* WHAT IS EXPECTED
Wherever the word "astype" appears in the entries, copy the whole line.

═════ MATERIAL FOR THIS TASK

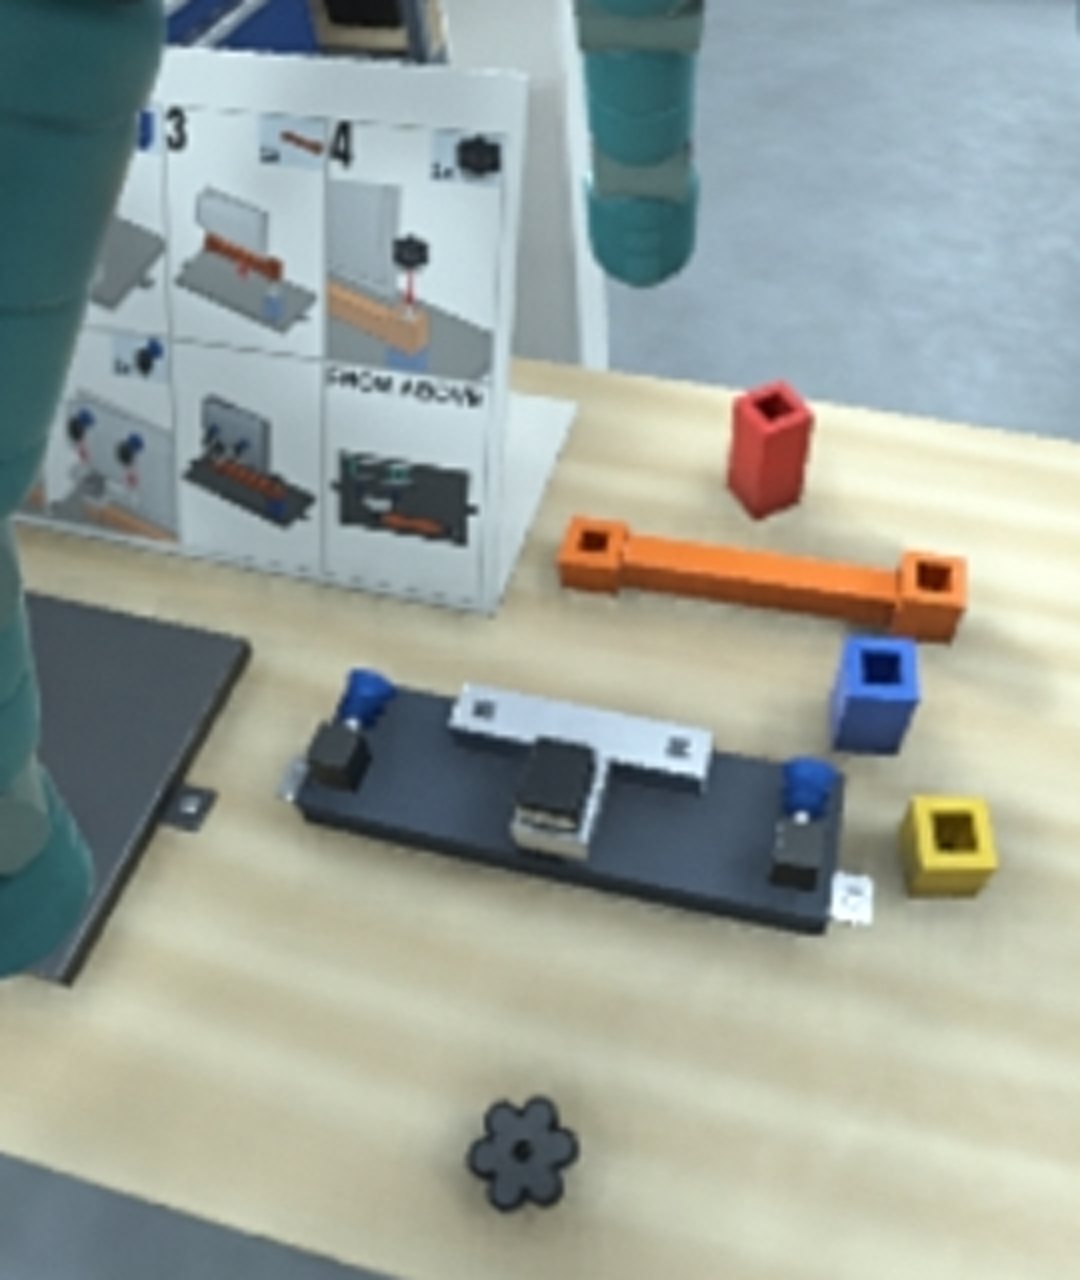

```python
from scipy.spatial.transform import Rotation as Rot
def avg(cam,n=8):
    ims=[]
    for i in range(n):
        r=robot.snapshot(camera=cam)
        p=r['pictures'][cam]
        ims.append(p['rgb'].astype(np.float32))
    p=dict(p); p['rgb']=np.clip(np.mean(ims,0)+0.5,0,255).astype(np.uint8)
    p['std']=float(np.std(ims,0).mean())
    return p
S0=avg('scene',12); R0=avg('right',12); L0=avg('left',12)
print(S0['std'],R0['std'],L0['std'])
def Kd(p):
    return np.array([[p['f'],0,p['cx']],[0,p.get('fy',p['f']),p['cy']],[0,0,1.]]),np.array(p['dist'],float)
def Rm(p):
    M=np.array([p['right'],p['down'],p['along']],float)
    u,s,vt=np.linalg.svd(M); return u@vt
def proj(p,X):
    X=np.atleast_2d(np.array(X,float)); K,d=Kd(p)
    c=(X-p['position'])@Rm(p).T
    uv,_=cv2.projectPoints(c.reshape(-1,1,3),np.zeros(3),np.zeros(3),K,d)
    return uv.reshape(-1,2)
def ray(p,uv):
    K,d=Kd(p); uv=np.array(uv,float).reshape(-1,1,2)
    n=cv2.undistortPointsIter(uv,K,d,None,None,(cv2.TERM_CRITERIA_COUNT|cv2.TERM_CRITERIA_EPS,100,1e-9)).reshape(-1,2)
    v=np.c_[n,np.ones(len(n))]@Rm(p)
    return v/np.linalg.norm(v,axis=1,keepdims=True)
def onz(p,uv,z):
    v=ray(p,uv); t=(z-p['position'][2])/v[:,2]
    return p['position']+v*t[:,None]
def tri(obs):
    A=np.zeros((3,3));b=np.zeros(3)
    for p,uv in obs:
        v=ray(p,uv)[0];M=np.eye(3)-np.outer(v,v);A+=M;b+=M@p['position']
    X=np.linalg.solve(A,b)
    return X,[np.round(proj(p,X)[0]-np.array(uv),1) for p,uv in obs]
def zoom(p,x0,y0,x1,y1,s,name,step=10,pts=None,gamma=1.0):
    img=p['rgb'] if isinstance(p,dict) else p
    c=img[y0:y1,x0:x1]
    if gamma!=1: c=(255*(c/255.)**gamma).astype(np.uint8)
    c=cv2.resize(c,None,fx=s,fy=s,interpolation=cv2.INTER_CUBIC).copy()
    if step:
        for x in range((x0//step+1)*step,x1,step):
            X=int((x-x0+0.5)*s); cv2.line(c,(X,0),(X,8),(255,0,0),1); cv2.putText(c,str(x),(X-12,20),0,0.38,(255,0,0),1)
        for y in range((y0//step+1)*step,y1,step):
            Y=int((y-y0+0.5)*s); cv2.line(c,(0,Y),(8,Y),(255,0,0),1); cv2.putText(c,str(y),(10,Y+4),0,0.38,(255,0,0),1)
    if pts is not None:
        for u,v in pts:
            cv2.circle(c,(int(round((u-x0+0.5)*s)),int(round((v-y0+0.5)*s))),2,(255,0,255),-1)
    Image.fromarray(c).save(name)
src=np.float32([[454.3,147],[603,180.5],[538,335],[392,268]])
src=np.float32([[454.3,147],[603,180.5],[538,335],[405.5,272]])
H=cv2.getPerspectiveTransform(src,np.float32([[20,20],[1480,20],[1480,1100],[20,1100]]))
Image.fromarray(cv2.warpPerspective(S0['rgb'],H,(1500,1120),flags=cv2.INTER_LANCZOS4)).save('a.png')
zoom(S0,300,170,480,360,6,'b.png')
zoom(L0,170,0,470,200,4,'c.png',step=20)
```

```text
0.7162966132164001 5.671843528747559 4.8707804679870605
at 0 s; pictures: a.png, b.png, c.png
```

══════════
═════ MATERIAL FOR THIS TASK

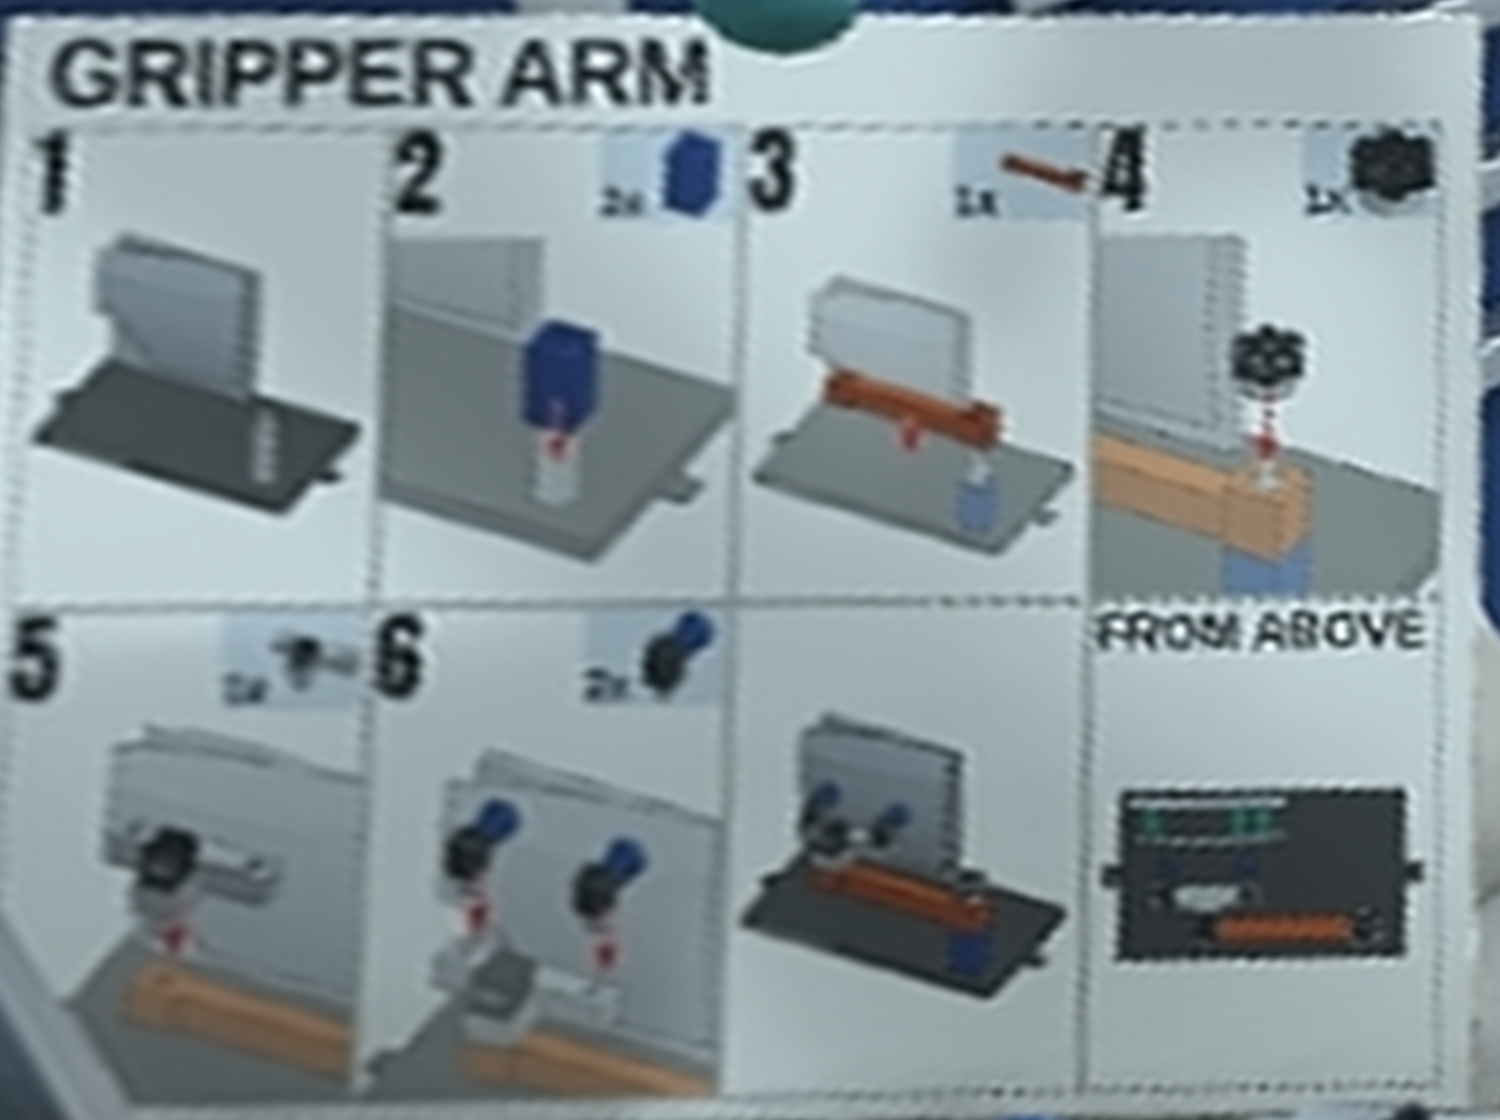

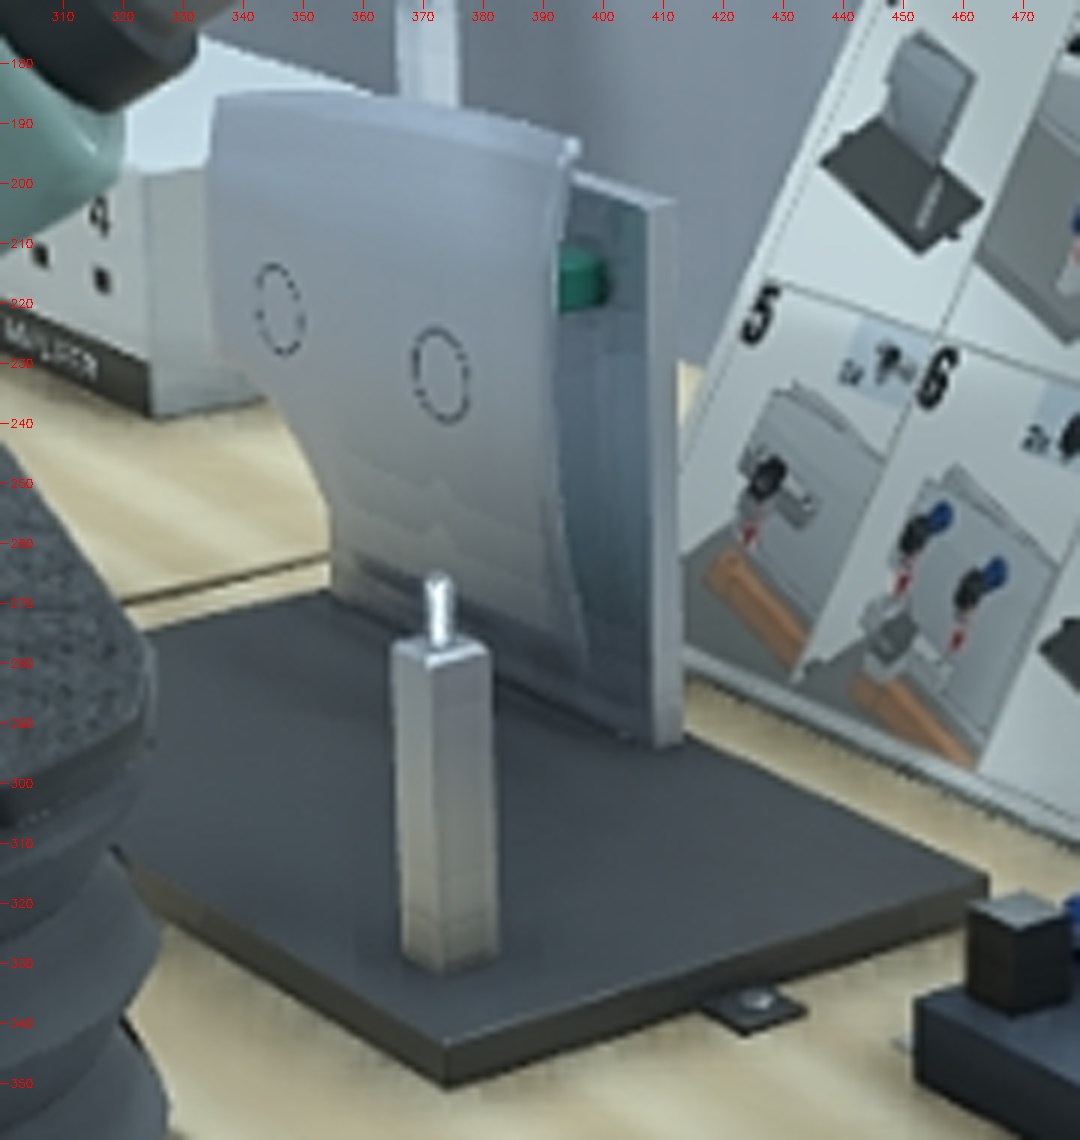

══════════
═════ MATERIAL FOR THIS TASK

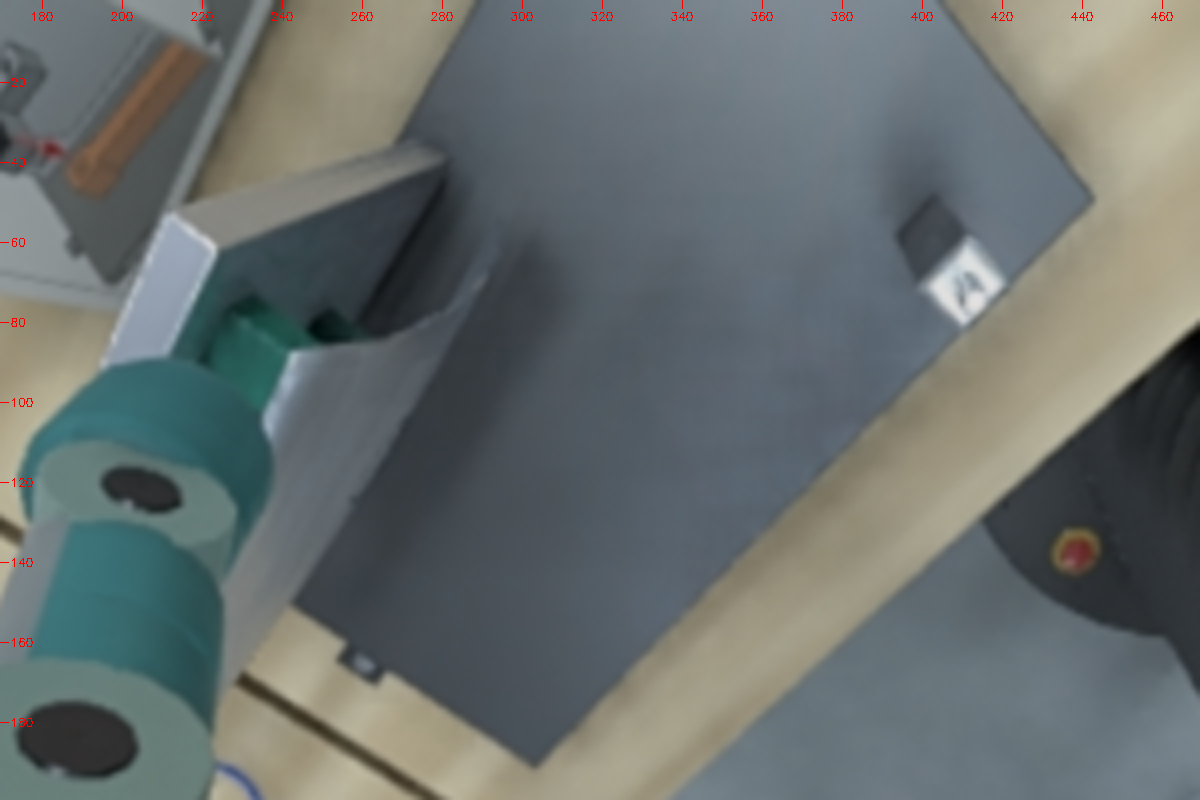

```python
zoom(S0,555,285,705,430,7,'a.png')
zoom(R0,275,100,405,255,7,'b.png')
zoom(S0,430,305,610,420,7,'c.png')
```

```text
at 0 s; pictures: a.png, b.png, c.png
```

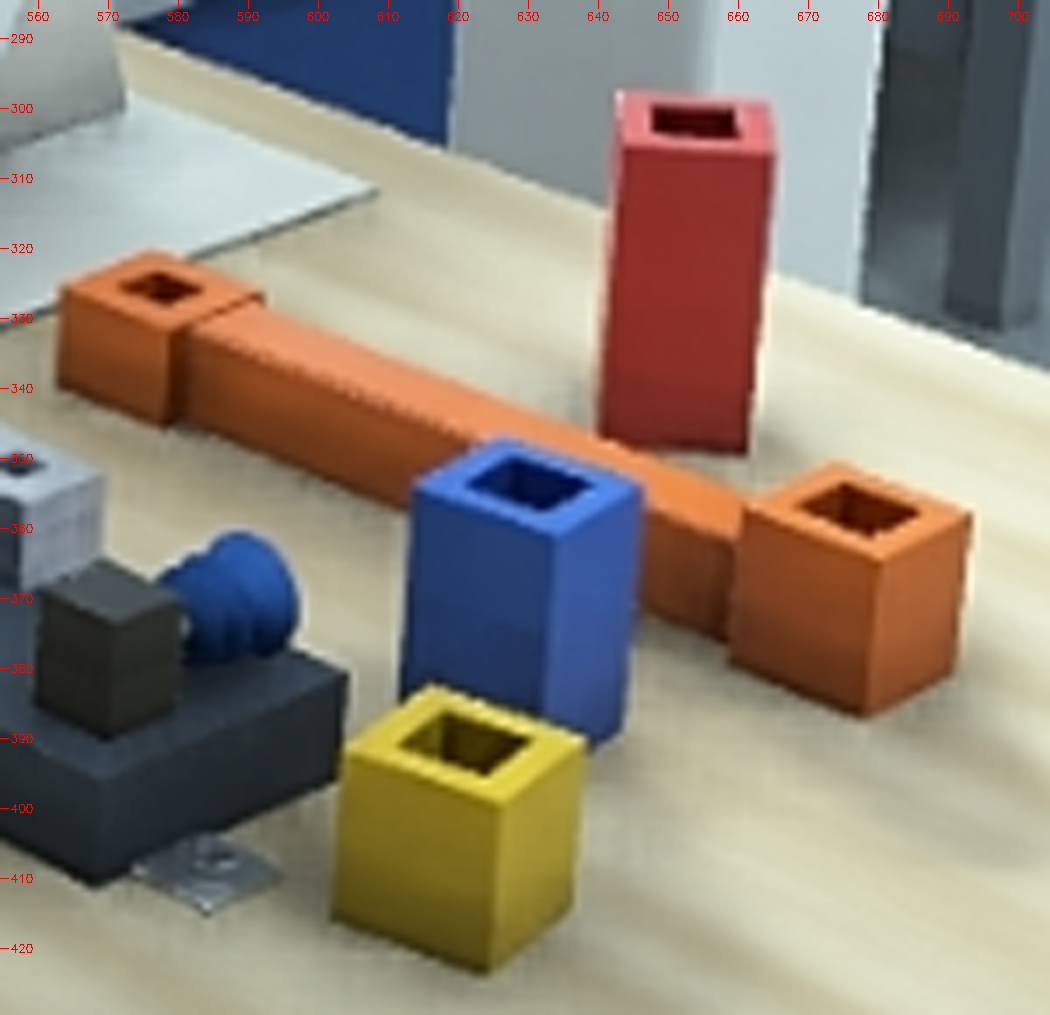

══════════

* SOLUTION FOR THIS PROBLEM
        ims.append(p['rgb'].astype(np.float32))
    p=dict(p); p['rgb']=np.clip(np.mean(ims,0)+0.5,0,255).astype(np.uint8)
    if gamma!=1: c=(255*(c/255.)**gamma).astype(np.uint8)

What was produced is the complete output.